The Feedback Loop Between Recommendation Systems and Reactive Users
Atefeh Mollabagher, Parinaz Naghizadeh
TL;DR
This work studies the closed-loop between recommender platforms and reactive users who can opt out of engaging with recommended content. It develops a formal model where a user's opinion $x_k\in[-1,1]$ evolves under platform recommendations $u_k\in[-1,1]$, with a binary click indicator, and where both platform and user maximize respective utilities over a horizon $K$. The authors introduce three agent policies (fixed, decreasing, adaptive decreasing) and two platform policies (fixed recommendations, explore periodically), and derive finite-time and asymptotic characterizations of opinion dynamics: under fixed recommendations the opinion drifts toward $u_0$ with limit $\eta x_0 + (1-\eta) u_0$, under decreasing policies the drift is eliminated or limited, and under adaptive decreasing it remains within a bounded drift around the innate opinion $x_0$. They prove that reactive policies can prevent or restrict undesirable opinion shifts and that, depending on parameters, adaptive decreasing can yield higher long-run utility than fixed strategies.
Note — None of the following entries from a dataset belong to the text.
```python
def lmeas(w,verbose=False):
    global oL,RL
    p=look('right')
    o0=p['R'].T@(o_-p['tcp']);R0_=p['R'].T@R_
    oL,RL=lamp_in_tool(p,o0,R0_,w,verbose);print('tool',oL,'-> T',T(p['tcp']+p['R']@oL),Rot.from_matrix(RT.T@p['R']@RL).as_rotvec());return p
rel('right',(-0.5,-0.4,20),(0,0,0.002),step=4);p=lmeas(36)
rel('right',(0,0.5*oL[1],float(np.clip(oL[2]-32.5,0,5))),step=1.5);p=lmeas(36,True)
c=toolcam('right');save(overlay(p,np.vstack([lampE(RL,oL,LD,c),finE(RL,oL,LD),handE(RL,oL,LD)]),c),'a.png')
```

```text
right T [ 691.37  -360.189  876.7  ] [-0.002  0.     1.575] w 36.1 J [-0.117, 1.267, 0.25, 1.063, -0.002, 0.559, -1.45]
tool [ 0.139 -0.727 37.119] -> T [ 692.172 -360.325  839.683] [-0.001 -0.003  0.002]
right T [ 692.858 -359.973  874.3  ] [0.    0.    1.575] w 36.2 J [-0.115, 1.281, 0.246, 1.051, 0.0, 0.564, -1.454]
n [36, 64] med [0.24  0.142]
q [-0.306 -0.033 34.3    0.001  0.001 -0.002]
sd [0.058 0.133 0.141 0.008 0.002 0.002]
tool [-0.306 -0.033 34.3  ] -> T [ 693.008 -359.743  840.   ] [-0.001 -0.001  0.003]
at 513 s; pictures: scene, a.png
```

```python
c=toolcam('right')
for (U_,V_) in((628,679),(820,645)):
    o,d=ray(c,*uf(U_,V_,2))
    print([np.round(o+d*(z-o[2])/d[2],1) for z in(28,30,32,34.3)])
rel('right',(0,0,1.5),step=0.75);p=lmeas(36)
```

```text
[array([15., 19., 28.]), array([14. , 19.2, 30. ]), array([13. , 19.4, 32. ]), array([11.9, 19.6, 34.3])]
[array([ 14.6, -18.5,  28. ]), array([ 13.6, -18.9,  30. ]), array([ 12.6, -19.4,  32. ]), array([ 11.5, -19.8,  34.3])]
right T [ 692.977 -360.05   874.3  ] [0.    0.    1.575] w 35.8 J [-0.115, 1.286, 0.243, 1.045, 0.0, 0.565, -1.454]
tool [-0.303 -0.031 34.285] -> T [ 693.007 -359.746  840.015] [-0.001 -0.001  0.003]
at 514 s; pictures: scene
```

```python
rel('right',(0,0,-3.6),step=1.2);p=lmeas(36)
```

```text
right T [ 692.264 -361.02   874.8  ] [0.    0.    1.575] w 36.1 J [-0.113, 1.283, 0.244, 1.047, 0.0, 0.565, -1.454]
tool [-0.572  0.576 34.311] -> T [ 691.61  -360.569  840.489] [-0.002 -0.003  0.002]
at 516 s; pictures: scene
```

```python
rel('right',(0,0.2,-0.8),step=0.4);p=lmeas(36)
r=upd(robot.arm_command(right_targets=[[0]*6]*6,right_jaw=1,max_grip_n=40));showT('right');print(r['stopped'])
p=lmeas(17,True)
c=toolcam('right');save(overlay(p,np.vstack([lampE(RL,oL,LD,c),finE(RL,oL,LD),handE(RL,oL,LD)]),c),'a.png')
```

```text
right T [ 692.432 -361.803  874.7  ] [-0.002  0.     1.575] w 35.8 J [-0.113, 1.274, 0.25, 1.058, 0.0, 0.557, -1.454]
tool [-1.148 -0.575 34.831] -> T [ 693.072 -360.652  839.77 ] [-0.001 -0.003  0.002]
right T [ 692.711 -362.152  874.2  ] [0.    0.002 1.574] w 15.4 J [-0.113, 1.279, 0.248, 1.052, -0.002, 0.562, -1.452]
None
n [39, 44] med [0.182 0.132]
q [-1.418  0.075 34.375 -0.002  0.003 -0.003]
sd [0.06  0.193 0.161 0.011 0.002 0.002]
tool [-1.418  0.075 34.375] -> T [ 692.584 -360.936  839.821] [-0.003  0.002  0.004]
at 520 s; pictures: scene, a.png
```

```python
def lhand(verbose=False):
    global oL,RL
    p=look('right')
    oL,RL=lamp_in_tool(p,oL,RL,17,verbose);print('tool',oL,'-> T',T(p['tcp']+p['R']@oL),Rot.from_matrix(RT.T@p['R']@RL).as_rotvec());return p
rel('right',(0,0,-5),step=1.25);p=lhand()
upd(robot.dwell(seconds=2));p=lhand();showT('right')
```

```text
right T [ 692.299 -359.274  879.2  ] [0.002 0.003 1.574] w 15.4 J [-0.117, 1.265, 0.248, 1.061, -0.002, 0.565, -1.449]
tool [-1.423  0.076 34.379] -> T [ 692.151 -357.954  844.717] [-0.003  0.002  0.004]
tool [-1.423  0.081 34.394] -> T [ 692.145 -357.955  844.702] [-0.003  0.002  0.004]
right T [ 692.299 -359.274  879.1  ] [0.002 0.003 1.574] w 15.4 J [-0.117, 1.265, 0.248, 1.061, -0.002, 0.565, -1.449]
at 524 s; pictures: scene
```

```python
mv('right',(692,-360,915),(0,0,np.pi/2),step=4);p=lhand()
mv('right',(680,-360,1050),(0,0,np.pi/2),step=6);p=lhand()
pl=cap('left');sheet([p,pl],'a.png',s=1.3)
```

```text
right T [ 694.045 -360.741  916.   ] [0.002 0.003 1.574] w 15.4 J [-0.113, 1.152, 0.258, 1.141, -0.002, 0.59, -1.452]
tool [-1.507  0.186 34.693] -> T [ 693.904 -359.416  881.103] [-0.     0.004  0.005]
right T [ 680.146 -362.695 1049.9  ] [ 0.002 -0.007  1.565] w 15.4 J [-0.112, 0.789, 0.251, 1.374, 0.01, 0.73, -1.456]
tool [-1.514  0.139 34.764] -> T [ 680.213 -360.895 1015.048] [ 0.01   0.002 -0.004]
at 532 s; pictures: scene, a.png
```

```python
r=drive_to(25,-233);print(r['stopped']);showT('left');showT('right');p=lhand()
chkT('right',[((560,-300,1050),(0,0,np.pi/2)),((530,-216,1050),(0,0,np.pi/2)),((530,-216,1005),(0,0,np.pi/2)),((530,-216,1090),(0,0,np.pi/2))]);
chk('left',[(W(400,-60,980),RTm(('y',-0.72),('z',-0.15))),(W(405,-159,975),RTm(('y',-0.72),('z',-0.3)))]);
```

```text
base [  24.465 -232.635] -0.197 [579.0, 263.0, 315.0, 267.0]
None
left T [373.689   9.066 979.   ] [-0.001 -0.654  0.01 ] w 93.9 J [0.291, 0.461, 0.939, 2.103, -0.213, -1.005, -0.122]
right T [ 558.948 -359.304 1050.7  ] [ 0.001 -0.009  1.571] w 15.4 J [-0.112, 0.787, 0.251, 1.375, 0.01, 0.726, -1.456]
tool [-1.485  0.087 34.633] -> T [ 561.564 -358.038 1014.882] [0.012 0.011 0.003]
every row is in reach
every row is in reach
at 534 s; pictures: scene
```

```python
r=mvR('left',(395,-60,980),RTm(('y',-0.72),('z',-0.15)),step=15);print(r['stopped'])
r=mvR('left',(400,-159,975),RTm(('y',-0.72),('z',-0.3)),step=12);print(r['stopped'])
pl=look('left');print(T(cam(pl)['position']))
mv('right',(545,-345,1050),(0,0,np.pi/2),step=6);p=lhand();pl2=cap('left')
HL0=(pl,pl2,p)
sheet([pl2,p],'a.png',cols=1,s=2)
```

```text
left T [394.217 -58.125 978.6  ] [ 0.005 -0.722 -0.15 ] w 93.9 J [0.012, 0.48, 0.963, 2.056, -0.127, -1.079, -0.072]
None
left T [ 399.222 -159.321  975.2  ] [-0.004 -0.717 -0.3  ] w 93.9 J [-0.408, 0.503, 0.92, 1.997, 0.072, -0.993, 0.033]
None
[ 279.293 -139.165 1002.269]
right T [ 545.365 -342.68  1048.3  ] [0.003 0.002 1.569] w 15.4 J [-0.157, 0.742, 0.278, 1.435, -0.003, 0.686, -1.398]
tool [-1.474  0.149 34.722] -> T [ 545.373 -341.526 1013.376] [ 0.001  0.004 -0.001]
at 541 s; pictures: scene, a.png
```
Numerical experiments validate these insights and illustrate macroscopic effects on population opinion distributions and platform payoffs, as well as the impact of exploration on transient dynamics. The work highlights practical implications for user strategy design and platform regulation, offering a framework to balance engagement with resistance to opinion drift.
Abstract
Recommendation systems underlie a variety of online platforms. These recommendation systems and their users form a feedback loop, wherein the former aims to maximize user engagement through personalization and the promotion of popular content, while the recommendations shape users' opinions or behaviors, potentially influencing future recommendations. These dynamics have been shown to lead to shifts in users' opinions. In this paper, we ask whether reactive users, who are cognizant of the influence of the content they consume, can prevent such changes by actively choosing whether to engage with recommended content. We first model the feedback loop between reactive users' opinion dynamics and a recommendation system. We study these dynamics under three different policies - fixed content consumption (a passive policy), and decreasing or adaptive decreasing content consumption (reactive policies). We analytically show how reactive policies can help users effectively prevent or restrict undesirable opinion shifts, while still deriving utility from consuming content on the platform. We validate and illustrate our theoretical findings through numerical experiments.